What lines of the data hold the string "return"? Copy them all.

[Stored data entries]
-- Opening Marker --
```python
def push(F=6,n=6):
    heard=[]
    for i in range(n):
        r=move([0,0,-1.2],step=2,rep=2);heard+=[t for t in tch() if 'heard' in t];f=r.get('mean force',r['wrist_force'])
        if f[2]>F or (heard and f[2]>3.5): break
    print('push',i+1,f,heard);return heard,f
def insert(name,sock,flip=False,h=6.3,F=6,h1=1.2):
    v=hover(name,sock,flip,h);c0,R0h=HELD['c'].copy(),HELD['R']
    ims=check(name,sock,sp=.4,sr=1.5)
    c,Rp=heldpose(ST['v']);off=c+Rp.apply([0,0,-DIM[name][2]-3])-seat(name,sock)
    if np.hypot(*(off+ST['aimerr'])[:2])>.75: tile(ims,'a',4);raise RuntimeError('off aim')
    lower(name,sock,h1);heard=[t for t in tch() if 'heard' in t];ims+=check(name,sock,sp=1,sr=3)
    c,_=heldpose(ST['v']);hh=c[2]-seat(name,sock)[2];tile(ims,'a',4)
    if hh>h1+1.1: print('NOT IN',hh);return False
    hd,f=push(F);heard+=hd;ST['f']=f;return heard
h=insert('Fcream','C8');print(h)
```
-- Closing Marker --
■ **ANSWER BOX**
    print('push',i+1,f,heard);return heard,f
    if hh>h1+1.1: print('NOT IN',hh);return False
    hd,f=push(F);heard+=hd;ST['f']=f;return heard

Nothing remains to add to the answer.